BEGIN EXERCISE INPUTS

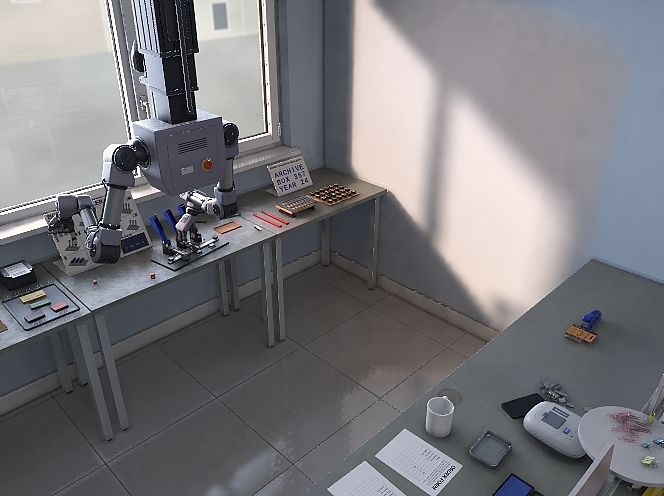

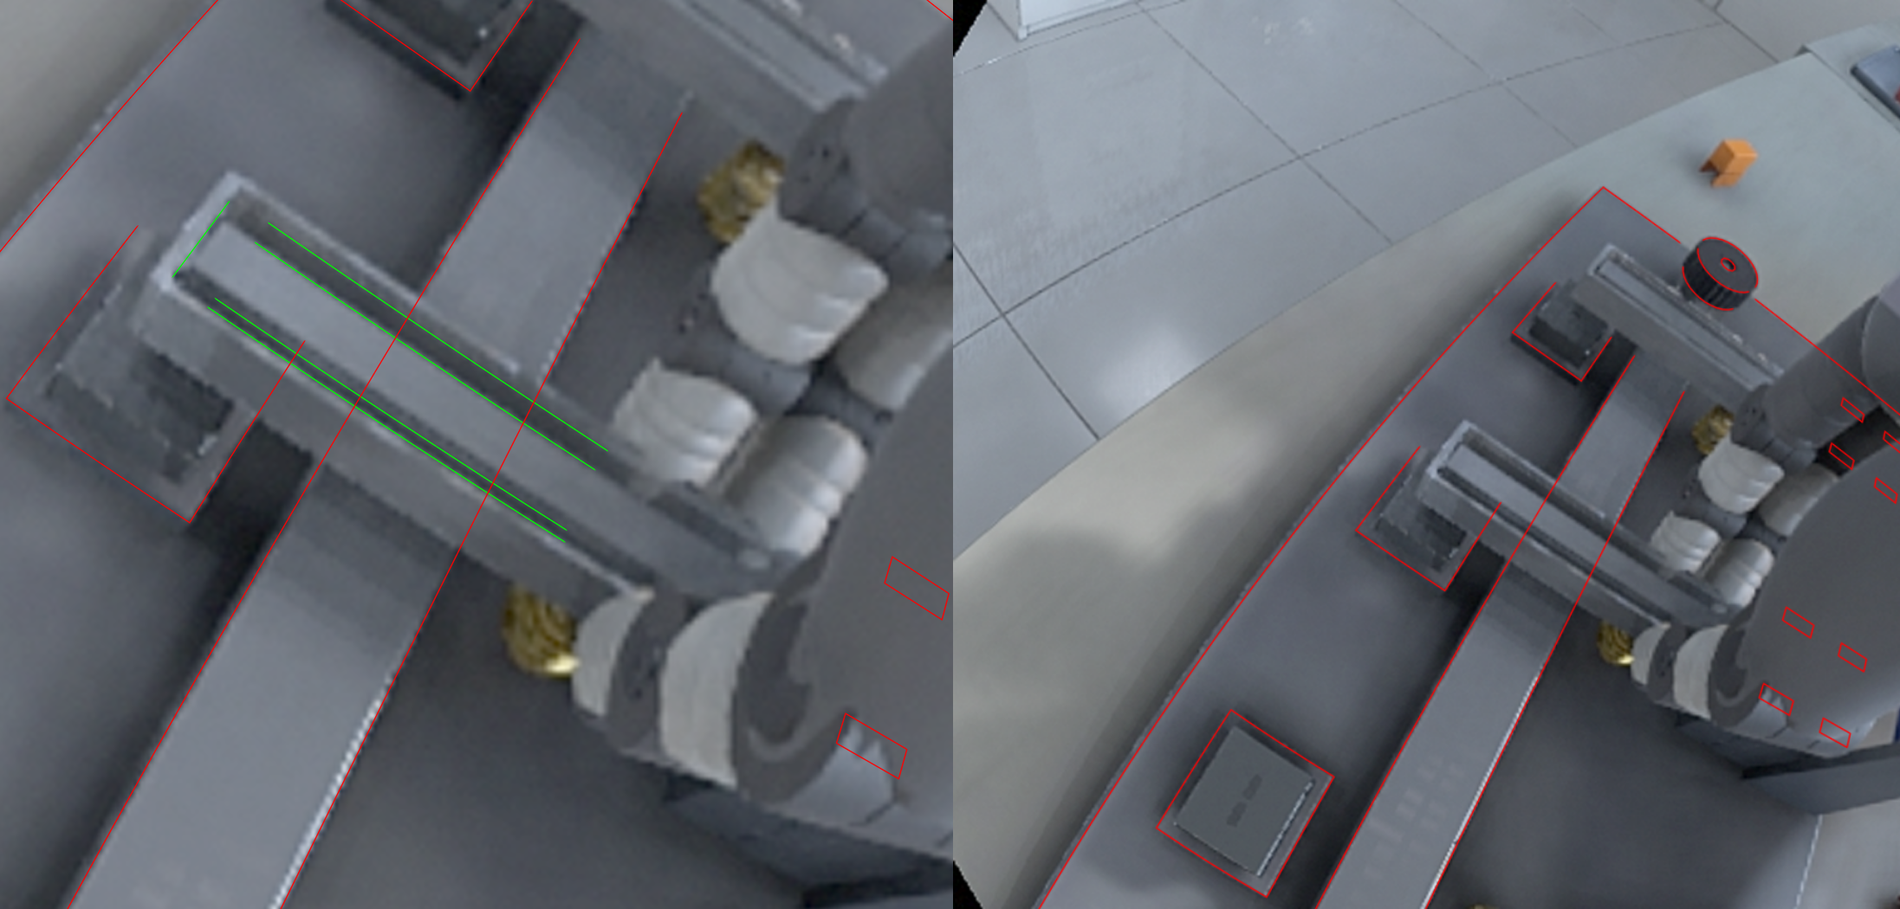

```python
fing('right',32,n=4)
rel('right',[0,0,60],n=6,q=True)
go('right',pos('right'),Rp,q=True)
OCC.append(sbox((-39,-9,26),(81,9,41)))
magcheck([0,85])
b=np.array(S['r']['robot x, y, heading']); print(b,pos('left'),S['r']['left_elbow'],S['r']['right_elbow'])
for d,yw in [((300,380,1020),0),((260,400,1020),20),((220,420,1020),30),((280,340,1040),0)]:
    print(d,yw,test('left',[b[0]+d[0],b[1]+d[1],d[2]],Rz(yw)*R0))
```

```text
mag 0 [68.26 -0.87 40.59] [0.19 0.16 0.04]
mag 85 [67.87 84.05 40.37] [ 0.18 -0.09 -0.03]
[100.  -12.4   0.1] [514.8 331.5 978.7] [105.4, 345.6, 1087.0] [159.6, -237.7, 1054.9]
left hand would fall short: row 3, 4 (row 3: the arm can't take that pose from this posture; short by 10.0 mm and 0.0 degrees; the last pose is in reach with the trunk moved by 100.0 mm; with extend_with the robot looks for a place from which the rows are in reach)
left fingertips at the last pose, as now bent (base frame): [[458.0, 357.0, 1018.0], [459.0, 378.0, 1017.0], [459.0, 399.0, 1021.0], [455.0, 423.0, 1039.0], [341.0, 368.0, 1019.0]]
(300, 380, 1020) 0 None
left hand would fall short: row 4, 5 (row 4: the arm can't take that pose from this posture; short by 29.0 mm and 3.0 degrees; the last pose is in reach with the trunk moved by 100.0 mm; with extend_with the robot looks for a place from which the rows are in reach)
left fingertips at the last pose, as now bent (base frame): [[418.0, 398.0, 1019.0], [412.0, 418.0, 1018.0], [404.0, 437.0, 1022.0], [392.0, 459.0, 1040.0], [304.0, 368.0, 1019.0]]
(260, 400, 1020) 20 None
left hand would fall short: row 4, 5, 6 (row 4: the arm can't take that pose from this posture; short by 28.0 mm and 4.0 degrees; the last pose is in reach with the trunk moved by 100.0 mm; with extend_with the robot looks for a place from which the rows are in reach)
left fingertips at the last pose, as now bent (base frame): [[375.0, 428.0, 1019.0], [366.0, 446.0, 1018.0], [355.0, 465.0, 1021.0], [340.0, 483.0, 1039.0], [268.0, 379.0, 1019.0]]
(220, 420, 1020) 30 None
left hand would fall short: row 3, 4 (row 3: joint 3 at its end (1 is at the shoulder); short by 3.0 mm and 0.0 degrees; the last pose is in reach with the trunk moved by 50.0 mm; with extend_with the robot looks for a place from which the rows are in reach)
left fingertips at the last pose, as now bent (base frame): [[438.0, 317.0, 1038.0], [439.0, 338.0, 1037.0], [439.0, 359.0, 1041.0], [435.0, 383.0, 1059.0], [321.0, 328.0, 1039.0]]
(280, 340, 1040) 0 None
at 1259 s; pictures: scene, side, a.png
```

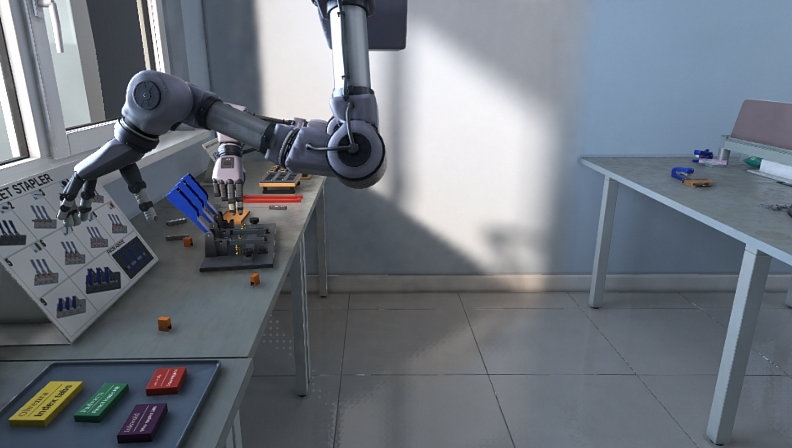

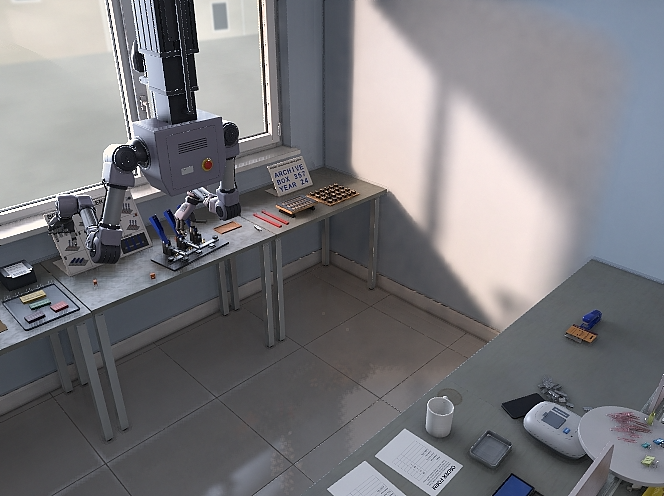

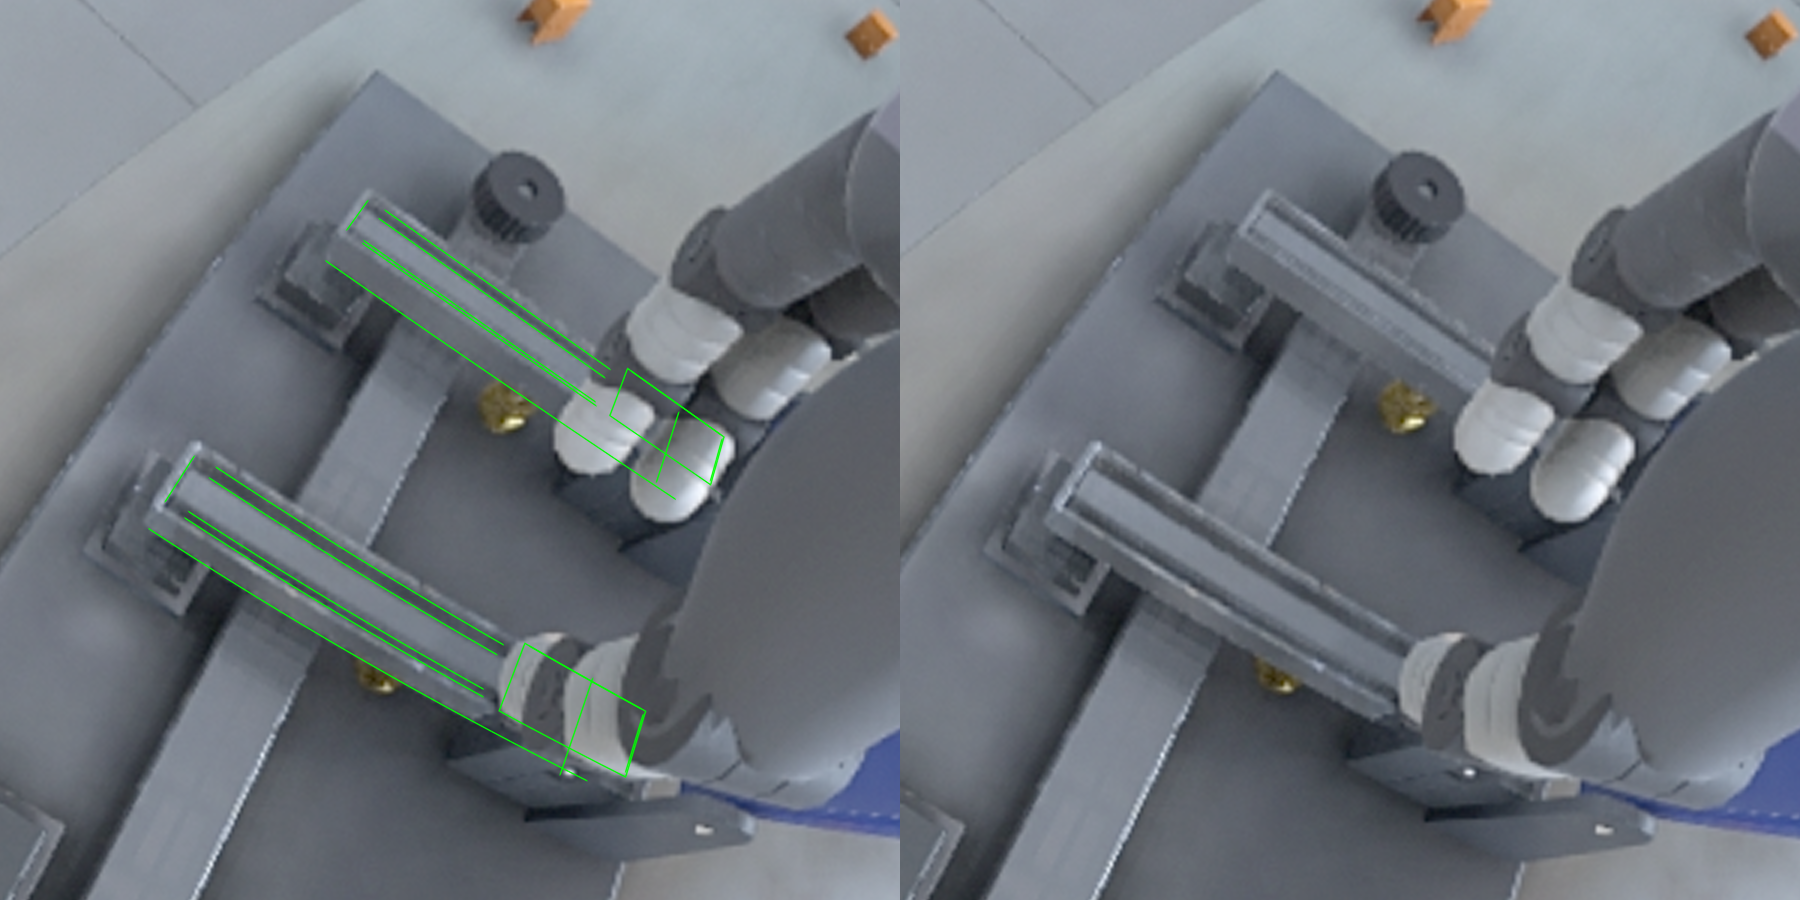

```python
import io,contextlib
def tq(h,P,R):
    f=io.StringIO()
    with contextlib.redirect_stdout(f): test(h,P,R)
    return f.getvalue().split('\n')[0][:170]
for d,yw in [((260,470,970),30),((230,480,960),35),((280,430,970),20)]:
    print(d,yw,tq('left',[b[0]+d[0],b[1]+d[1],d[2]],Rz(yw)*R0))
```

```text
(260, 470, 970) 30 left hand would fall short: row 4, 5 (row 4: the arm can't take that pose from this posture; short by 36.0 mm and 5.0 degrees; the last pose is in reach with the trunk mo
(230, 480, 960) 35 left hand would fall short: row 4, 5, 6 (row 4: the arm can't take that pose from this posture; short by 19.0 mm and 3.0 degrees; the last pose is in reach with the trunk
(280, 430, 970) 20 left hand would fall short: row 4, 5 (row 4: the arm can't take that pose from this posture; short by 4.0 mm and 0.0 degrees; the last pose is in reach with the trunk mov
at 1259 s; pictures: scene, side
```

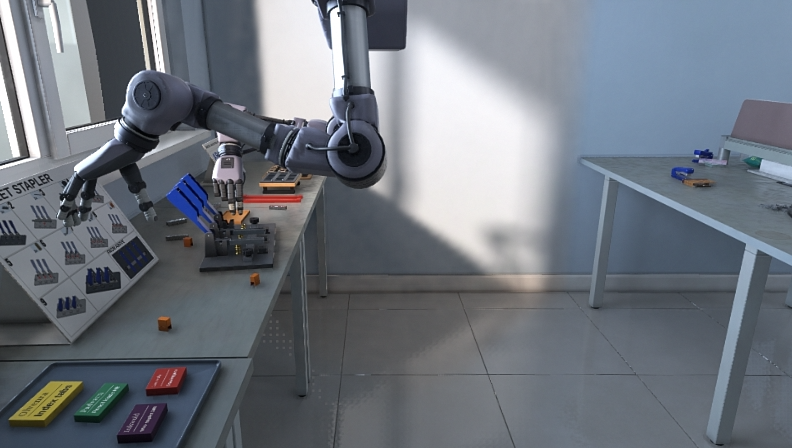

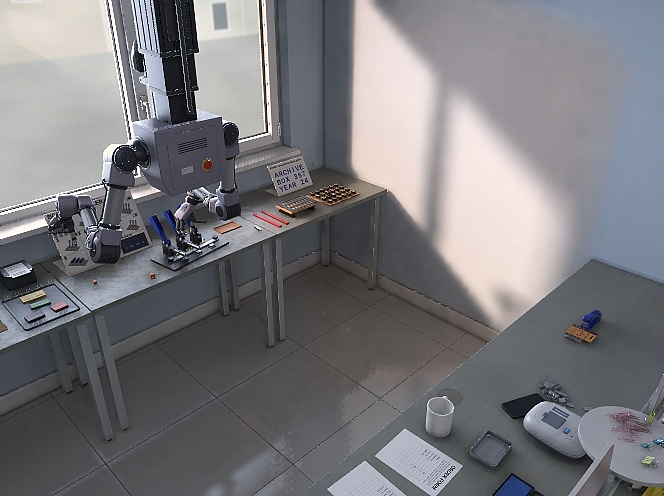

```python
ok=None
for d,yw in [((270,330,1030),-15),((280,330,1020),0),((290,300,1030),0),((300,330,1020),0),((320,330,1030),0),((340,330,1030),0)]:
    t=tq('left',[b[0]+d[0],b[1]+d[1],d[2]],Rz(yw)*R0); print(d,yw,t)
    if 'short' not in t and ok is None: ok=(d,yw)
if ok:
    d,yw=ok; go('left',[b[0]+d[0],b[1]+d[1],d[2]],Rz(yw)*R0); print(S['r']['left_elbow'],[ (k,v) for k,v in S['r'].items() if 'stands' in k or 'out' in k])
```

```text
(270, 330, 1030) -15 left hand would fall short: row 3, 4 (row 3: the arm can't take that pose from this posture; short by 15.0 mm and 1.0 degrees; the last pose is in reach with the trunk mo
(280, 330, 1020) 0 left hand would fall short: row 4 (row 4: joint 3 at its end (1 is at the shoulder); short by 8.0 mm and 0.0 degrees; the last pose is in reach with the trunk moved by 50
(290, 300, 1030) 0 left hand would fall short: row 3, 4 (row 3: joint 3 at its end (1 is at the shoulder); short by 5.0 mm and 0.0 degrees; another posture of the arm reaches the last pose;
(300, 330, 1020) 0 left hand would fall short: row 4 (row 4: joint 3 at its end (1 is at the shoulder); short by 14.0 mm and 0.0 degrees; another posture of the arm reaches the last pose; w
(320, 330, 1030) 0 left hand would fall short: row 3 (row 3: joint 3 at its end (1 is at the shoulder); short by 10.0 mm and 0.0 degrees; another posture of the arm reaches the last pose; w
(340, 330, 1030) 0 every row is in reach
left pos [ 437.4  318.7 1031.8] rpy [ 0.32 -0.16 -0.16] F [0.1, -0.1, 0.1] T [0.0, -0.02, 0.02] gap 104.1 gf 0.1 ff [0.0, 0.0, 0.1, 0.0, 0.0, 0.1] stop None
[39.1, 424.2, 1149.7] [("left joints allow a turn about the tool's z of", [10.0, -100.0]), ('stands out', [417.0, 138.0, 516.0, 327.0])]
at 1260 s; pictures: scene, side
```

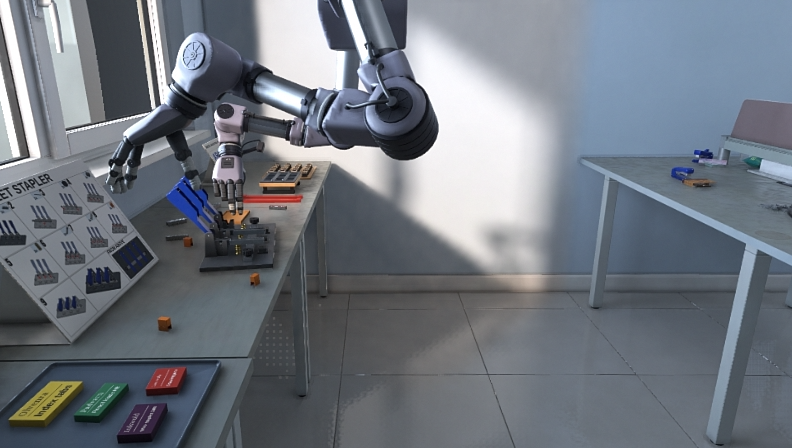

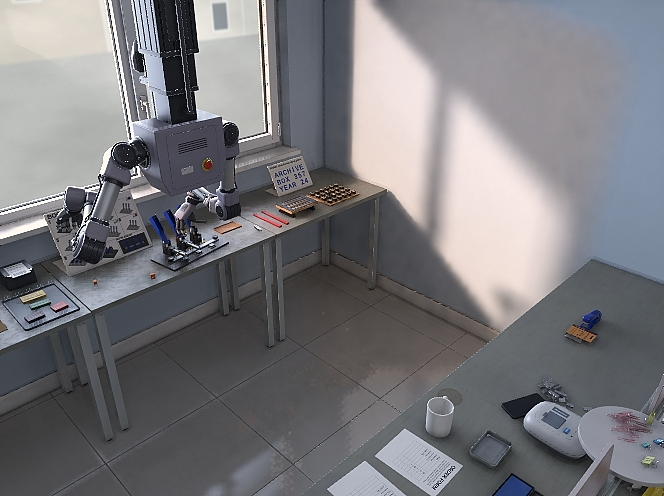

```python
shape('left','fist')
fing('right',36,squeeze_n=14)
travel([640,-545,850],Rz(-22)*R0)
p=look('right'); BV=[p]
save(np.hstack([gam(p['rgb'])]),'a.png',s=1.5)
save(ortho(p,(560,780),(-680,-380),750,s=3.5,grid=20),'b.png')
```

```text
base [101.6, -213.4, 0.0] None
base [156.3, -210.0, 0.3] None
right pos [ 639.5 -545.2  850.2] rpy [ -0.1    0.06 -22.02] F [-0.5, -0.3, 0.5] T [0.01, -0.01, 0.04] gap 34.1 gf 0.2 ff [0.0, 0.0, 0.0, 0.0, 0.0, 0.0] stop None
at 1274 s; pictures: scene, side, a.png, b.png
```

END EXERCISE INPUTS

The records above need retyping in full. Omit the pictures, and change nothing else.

```python
fing('right',32,n=4)
rel('right',[0,0,60],n=6,q=True)
go('right',pos('right'),Rp,q=True)
OCC.append(sbox((-39,-9,26),(81,9,41)))
magcheck([0,85])
b=np.array(S['r']['robot x, y, heading']); print(b,pos('left'),S['r']['left_elbow'],S['r']['right_elbow'])
for d,yw in [((300,380,1020),0),((260,400,1020),20),((220,420,1020),30),((280,340,1040),0)]:
    print(d,yw,test('left',[b[0]+d[0],b[1]+d[1],d[2]],Rz(yw)*R0))
```

```text
mag 0 [68.26 -0.87 40.59] [0.19 0.16 0.04]
mag 85 [67.87 84.05 40.37] [ 0.18 -0.09 -0.03]
[100.  -12.4   0.1] [514.8 331.5 978.7] [105.4, 345.6, 1087.0] [159.6, -237.7, 1054.9]
left hand would fall short: row 3, 4 (row 3: the arm can't take that pose from this posture; short by 10.0 mm and 0.0 degrees; the last pose is in reach with the trunk moved by 100.0 mm; with extend_with the robot looks for a place from which the rows are in reach)
left fingertips at the last pose, as now bent (base frame): [[458.0, 357.0, 1018.0], [459.0, 378.0, 1017.0], [459.0, 399.0, 1021.0], [455.0, 423.0, 1039.0], [341.0, 368.0, 1019.0]]
(300, 380, 1020) 0 None
left hand would fall short: row 4, 5 (row 4: the arm can't take that pose from this posture; short by 29.0 mm and 3.0 degrees; the last pose is in reach with the trunk moved by 100.0 mm; with extend_with the robot looks for a place from which the rows are in reach)
left fingertips at the last pose, as now bent (base frame): [[418.0, 398.0, 1019.0], [412.0, 418.0, 1018.0], [404.0, 437.0, 1022.0], [392.0, 459.0, 1040.0], [304.0, 368.0, 1019.0]]
(260, 400, 1020) 20 None
left hand would fall short: row 4, 5, 6 (row 4: the arm can't take that pose from this posture; short by 28.0 mm and 4.0 degrees; the last pose is in reach with the trunk moved by 100.0 mm; with extend_with the robot looks for a place from which the rows are in reach)
left fingertips at the last pose, as now bent (base frame): [[375.0, 428.0, 1019.0], [366.0, 446.0, 1018.0], [355.0, 465.0, 1021.0], [340.0, 483.0, 1039.0], [268.0, 379.0, 1019.0]]
(220, 420, 1020) 30 None
left hand would fall short: row 3, 4 (row 3: joint 3 at its end (1 is at the shoulder); short by 3.0 mm and 0.0 degrees; the last pose is in reach with the trunk moved by 50.0 mm; with extend_with the robot looks for a place from which the rows are in reach)
left fingertips at the last pose, as now bent (base frame): [[438.0, 317.0, 1038.0], [439.0, 338.0, 1037.0], [439.0, 359.0, 1041.0], [435.0, 383.0, 1059.0], [321.0, 328.0, 1039.0]]
(280, 340, 1040) 0 None
at 1259 s; pictures: scene, side, a.png
```




```python
import io,contextlib
def tq(h,P,R):
    f=io.StringIO()
    with contextlib.redirect_stdout(f): test(h,P,R)
    return f.getvalue().split('\n')[0][:170]
for d,yw in [((260,470,970),30),((230,480,960),35),((280,430,970),20)]:
    print(d,yw,tq('left',[b[0]+d[0],b[1]+d[1],d[2]],Rz(yw)*R0))
```

```text
(260, 470, 970) 30 left hand would fall short: row 4, 5 (row 4: the arm can't take that pose from this posture; short by 36.0 mm and 5.0 degrees; the last pose is in reach with the trunk mo
(230, 480, 960) 35 left hand would fall short: row 4, 5, 6 (row 4: the arm can't take that pose from this posture; short by 19.0 mm and 3.0 degrees; the last pose is in reach with the trunk
(280, 430, 970) 20 left hand would fall short: row 4, 5 (row 4: the arm can't take that pose from this posture; short by 4.0 mm and 0.0 degrees; the last pose is in reach with the trunk mov
at 1259 s; pictures: scene, side
```



```python
ok=None
for d,yw in [((270,330,1030),-15),((280,330,1020),0),((290,300,1030),0),((300,330,1020),0),((320,330,1030),0),((340,330,1030),0)]:
    t=tq('left',[b[0]+d[0],b[1]+d[1],d[2]],Rz(yw)*R0); print(d,yw,t)
    if 'short' not in t and ok is None: ok=(d,yw)
if ok:
    d,yw=ok; go('left',[b[0]+d[0],b[1]+d[1],d[2]],Rz(yw)*R0); print(S['r']['left_elbow'],[ (k,v) for k,v in S['r'].items() if 'stands' in k or 'out' in k])
```

```text
(270, 330, 1030) -15 left hand would fall short: row 3, 4 (row 3: the arm can't take that pose from this posture; short by 15.0 mm and 1.0 degrees; the last pose is in reach with the trunk mo
(280, 330, 1020) 0 left hand would fall short: row 4 (row 4: joint 3 at its end (1 is at the shoulder); short by 8.0 mm and 0.0 degrees; the last pose is in reach with the trunk moved by 50
(290, 300, 1030) 0 left hand would fall short: row 3, 4 (row 3: joint 3 at its end (1 is at the shoulder); short by 5.0 mm and 0.0 degrees; another posture of the arm reaches the last pose;
(300, 330, 1020) 0 left hand would fall short: row 4 (row 4: joint 3 at its end (1 is at the shoulder); short by 14.0 mm and 0.0 degrees; another posture of the arm reaches the last pose; w
(320, 330, 1030) 0 left hand would fall short: row 3 (row 3: joint 3 at its end (1 is at the shoulder); short by 10.0 mm and 0.0 degrees; another posture of the arm reaches the last pose; w
(340, 330, 1030) 0 every row is in reach
left pos [ 437.4  318.7 1031.8] rpy [ 0.32 -0.16 -0.16] F [0.1, -0.1, 0.1] T [0.0, -0.02, 0.02] gap 104.1 gf 0.1 ff [0.0, 0.0, 0.1, 0.0, 0.0, 0.1] stop None
[39.1, 424.2, 1149.7] [("left joints allow a turn about the tool's z of", [10.0, -100.0]), ('stands out', [417.0, 138.0, 516.0, 327.0])]
at 1260 s; pictures: scene, side
```



```python
shape('left','fist')
fing('right',36,squeeze_n=14)
travel([640,-545,850],Rz(-22)*R0)
p=look('right'); BV=[p]
save(np.hstack([gam(p['rgb'])]),'a.png',s=1.5)
save(ortho(p,(560,780),(-680,-380),750,s=3.5,grid=20),'b.png')
```

```text
base [101.6, -213.4, 0.0] None
base [156.3, -210.0, 0.3] None
right pos [ 639.5 -545.2  850.2] rpy [ -0.1    0.06 -22.02] F [-0.5, -0.3, 0.5] T [0.01, -0.01, 0.04] gap 34.1 gf 0.2 ff [0.0, 0.0, 0.0, 0.0, 0.0, 0.0] stop None
at 1274 s; pictures: scene, side, a.png, b.png
```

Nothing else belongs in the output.